Si los valores sólo se “justifican” por referencia a las emociones, como ocurre con los nacionalismos supremacistas, no hay manera de llegar a un acuerdo racional sobre la superioridad de unos valores sobre otros. Habrá sólo conflicto de intereses, que se resolverán según la regla de la mayoría. No tendría sentido intentar demostrar nada a nadie. Semejante pretensión sería tan absurda como intentar demostrar, pongamos por caso, que el gazpacho es mejor que la paella. Si es cuestión de gustos, cada cual tendrá los suyos, y ninguno de ellos será mejor que el resto. Todos serán igualmente legítimos. Quien intente imponer el suyo será un avasallador, dogmático e intolerante, aunque sea la legítima autoridad de un estado soberano.
Como consecuencia del relativismo ético se llega a situaciones verdaderamente ridículas, donde según las preferencias de un grupo, se alterará llamativamente la jerarquía de valores. Por ejemplo, llaman la atención las campañas sistemáticas antitabaco, en contraste con la libertad con que se administra la píldora abortiva, incluso a menores. Se obliga a poner en los paquetes de tabaco “el tabaco mata”, lo cual es cierto, pero mucho más verdad es que la píldora abortiva también puede matar, pero no lo advierten, y mata a un inocente que no tiene culpa de nada, y que ni siquiera fuma… «Sorprende la selección arbitraria de lo que hoy se propone como digno de respeto. Muchos, dispuestos a escandalizarse por cosas secundarias, parecen tolerar injusticias inauditas» (Benedicto XVI). Dicho de forma un poco más coloquial: con el relativismo ético, colamos un mosquito y nos tragamos un camello.
Relacionado con lo anterior, otra consecuencia es el sentimentalismo que algunos llaman buenismo, y que se difunde cada vez más, incluso desde la infancia, a través de los dibujos animados. Se va extendiendo la idea de que aquí todo el mundo es bueno, haga lo que haga: el adúltero, el mentiroso, el impío… La sensibilidad “moral”, en cambio, se dispara ante actuaciones de lo más inofensivas. Cada género de vida se presenta como una opción igualmente legítima que su contraria. Se aplaude la diferencia como valor por excelencia, con independencia de lo que defienda cada cual. “Yo soy pro life”, “Pues, yo soy pro choice”, “¡Qué guay, qué bonito es que seamos diferentes!”. Y así con todos los temas morales.
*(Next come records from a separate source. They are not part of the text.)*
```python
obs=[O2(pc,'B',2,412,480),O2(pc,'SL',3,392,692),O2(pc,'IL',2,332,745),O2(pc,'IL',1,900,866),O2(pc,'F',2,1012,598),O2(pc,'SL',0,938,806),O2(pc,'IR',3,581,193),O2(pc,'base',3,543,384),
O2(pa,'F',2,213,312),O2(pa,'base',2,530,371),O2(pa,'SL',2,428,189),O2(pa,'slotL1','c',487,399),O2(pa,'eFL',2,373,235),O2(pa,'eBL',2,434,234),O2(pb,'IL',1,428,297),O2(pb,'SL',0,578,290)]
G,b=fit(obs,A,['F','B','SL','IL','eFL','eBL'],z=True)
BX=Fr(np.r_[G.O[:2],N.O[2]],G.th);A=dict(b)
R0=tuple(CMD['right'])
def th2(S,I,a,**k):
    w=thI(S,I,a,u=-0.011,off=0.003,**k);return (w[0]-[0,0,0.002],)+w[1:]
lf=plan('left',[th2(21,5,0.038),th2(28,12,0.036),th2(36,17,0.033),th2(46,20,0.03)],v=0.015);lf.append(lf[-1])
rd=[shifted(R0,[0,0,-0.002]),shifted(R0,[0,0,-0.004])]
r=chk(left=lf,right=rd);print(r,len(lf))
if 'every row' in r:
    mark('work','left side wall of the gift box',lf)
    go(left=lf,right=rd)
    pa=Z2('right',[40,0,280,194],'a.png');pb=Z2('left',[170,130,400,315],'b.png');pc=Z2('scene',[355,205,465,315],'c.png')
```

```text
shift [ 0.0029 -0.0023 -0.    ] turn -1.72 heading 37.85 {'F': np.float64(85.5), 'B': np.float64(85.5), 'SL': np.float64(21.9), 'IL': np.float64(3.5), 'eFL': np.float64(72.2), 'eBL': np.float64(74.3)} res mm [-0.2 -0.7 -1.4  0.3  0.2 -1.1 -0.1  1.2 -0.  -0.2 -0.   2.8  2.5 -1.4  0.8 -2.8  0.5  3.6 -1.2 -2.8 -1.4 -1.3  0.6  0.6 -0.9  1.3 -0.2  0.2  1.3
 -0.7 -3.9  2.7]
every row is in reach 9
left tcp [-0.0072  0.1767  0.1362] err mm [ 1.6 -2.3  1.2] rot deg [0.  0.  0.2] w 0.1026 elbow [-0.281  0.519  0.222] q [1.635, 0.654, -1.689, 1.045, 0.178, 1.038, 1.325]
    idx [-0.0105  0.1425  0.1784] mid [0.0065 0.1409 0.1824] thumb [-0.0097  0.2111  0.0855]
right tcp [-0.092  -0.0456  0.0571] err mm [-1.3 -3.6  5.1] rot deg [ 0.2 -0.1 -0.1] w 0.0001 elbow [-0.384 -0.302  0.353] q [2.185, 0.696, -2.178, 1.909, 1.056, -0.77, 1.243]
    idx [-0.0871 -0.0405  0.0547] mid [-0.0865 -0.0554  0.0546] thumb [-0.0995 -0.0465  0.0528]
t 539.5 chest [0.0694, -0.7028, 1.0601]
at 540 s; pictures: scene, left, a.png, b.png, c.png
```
Lo más grave de todo esto es que el relativismo produce un desorden en los amores. Y, al contrario de lo que sucede en los números, el orden en los amores sí que altera el producto. Hay gente que ama más a su cuerpo, que a su hijo; a su perro o a su gato, que a sus padres; a sus compañero de trabajo más que a su marido; o a su coche más que a su esposa… Desde el relativismo no hay manera de impedir esta alteración de los valores, antes bien, con él se justifica.
El sentimentalismo al que conduce el relativismo puede a veces desembocar en actitudes crueles. Aunque parezca mentira, no hay persona más cruel que el sentimental, que da más importancia a lo que siente que a lo que realmente hace. Por eso, el sentimental suele ser también voluble, inconstante y egoísta. Dicen de Rousseau, el “apóstol del sentimiento”, que derramaba lágrimas al contemplar su propia bondad, después de abandonar a sus cinco hijos, uno tras otro, en la puerta del hospicio.